Thursday, April 9, 2020

The Continuing Work of the Resurrection


“May the God of peace, who brought back the great shepherd of the sheep, our Lord Jesus, 
from the dead by the blood of the eternal covenant, 
equip you with every good thing to do his will, 
by developing in us what pleases him through Jesus Christ. 
To him be the glory forever and always. Amen.”
Hebrews 13:20, 21 (Common English Bible)

            The first Christians never preached the resurrection simply as a once and done miracle, as Jesus’ defeat of death and his return to his disciples. They always proclaimed the resurrection as the work of a living God that continues to work in the lives of women and men in each generation. The same creative energy that raised Jesus from the tomb remains available for each of us, not only to raise us to new life following our death, but grants us a divine purpose to pursue and equips us with talent and strength to accomplish it. As the author of Hebrews states, God is continually “developing in us what pleases him through Jesus Christ.” We are God’s continuing work of the resurrection.

            What this announces is that there is no present darkness that can extinguish the light of the resurrection, no despair that isn’t answered with sudden hope. The celebration of Easter is more expansive that the remembrance of new breath filling the nostrils of Jesus one morning two thousand years ago. The celebration of Easter is claiming God’s active presence today that calls to us, equips us, and sends us into a broken world to complete God’s redemptive purposes. Once estranged from God by our rebellious nature, God wrestles with us until we once again embody and reflect God’s perfect love and makes us apprentices with God redeeming and restoring all of creation.

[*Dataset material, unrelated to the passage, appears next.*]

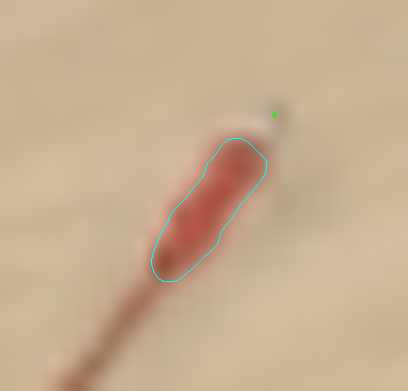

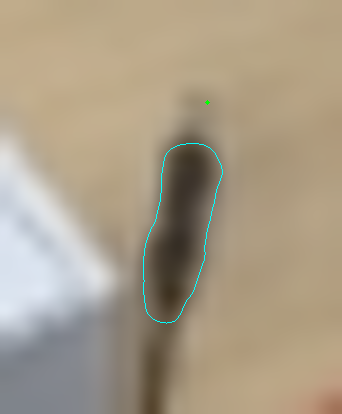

            Frederic Henry is the protagonist in Ernest Hemingway’s novel, A Farewell to Arms. An American ambulance driver in Italy in 1915, Frederic wrestles with belief and doubt in a living, active God. During one poignant conversation with a Roman Catholic priest, Frederic questions what it means to love – to love God or anyone. The answer sparkles on the page, “When you love you wish to do things for. You wish to sacrifice for. You wish to serve.”[i] Easter is an invitation to look closely again at God’s love for us – demonstrated on the cross of Jesus – that we might return that love with a “wish to do things for, to sacrifice for, to serve.” Our own immediate resurrection is from the death of selfishness to a life of selflessness and generosity.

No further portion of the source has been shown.